Where this outcome is most comprehensively achieved is in a perfectly competitive market. While no such market exists in our world, the closest thing is eBay. eBay has a wide range of products and an even wider range of consumers willing to buy them. By listing something for auction on eBay, you can, in real-time, see what the market equilibrium price for that thing is. In the case of a single item, the equilibrium price will just be whatever the highest bidder is willing to pay, so long as it is above the price the seller is willing to sell it for (but realistically this would not be an issue as the minimum price the seller is willing to sell for is usually the price that they start the bidding at). When multiple of the same item is on offer, the equilibrium price is lower. If there are ten items, the equilibrium will be what the tenth most wanting person is willing to pay, for twenty items, it will be the twentieth person’s top price, and so on.

This goal of microeconomics is illustrated very well in Adam Smith’s diamond-water paradox. Simply put, seeing as water is required for survival, why is it priced lower than diamonds. You can live perfectly fine without diamonds. The answer is supply. Sure, people cannot live without water, but the supply of water has always outstripped its demand. Diamonds, on the other hand, are demanded in larger numbers than they are in supply for. Through the interactions of numerous actors in the market, prices for these goods come to an equilibrium.

When is Price not the Answer?

Price is usually the answer and is the natural state of things (in a competitive environment), but in our modern society, other systems are sometimes employed to determine who gets the product (the third question posed).

The first way this can be done is through a “line”. Think about tickets to a concert, or Apple’s new iPhone release, or the release of a Nike x Travis Scott pair of Jordans. The price that these are sold for is well below nth person’s top price for n products.

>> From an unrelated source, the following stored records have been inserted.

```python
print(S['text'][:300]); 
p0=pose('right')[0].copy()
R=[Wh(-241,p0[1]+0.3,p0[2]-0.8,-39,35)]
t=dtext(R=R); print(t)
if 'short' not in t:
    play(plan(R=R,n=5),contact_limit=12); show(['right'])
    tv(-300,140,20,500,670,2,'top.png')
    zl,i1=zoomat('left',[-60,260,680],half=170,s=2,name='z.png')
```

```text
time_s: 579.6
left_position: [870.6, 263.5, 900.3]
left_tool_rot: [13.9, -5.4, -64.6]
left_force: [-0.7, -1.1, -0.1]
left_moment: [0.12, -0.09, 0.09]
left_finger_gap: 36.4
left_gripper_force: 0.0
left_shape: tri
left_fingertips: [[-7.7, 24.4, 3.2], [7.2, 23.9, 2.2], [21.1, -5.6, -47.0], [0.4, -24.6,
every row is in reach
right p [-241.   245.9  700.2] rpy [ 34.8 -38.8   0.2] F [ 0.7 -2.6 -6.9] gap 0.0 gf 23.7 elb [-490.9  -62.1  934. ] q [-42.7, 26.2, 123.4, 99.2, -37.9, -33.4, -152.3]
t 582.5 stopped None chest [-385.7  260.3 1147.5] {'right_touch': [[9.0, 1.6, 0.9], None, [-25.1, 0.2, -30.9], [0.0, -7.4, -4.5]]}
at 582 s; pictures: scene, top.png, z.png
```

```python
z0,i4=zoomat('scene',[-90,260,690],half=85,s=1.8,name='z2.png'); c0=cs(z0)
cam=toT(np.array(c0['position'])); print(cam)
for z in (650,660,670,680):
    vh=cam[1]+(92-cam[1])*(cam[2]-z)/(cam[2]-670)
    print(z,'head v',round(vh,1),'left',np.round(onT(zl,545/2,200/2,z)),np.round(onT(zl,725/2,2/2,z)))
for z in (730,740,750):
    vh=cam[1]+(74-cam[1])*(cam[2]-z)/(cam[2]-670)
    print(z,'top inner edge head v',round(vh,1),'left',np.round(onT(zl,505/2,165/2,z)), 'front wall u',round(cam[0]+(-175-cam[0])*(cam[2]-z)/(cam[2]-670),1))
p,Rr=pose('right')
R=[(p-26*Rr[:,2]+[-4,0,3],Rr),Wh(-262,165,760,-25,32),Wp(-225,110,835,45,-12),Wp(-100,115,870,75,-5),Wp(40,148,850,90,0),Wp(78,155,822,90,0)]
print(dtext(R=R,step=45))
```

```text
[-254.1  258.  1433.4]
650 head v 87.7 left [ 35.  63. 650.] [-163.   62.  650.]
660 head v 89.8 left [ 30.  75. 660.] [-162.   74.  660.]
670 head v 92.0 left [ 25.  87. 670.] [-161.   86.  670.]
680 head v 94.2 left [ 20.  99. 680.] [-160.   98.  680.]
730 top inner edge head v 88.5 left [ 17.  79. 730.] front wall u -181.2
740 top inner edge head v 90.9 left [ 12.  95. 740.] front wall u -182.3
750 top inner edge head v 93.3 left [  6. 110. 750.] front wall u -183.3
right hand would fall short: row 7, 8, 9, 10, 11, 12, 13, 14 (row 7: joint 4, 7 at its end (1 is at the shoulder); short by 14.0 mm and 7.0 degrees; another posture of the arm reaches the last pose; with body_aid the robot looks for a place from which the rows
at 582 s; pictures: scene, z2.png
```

This is done for various reasons (building hype/exclusivity usually). These companies could go and charge thousands of dollars for the product, but they don’t, and as such “lines” form, although these are often online nowadays. Interesting to note, these lines are often filled with people who are going to turn around and sell them at a higher price – the true equilibrium price.

A second way price can be avoided as a determining factor is through external interaction on demand and supply, usually by a government. For one reason or another, in many countries, healthcare is free. This is due to the prevailing, normative idea in those countries, that those who should get healthcare is not those who can afford it, but those who need it most. In these situations, who gets it is a product of need not price.


Microeconomics aims to decipher the inner workings of markets and analyze why people do how they do, but through the lens of incentives, not psychology (see our articles on behavioural economics). By enriching our understanding of price, supply, demand, and equilibrium, basic microeconomic theory provides a diving board, from which we can enter a deeper study of economics.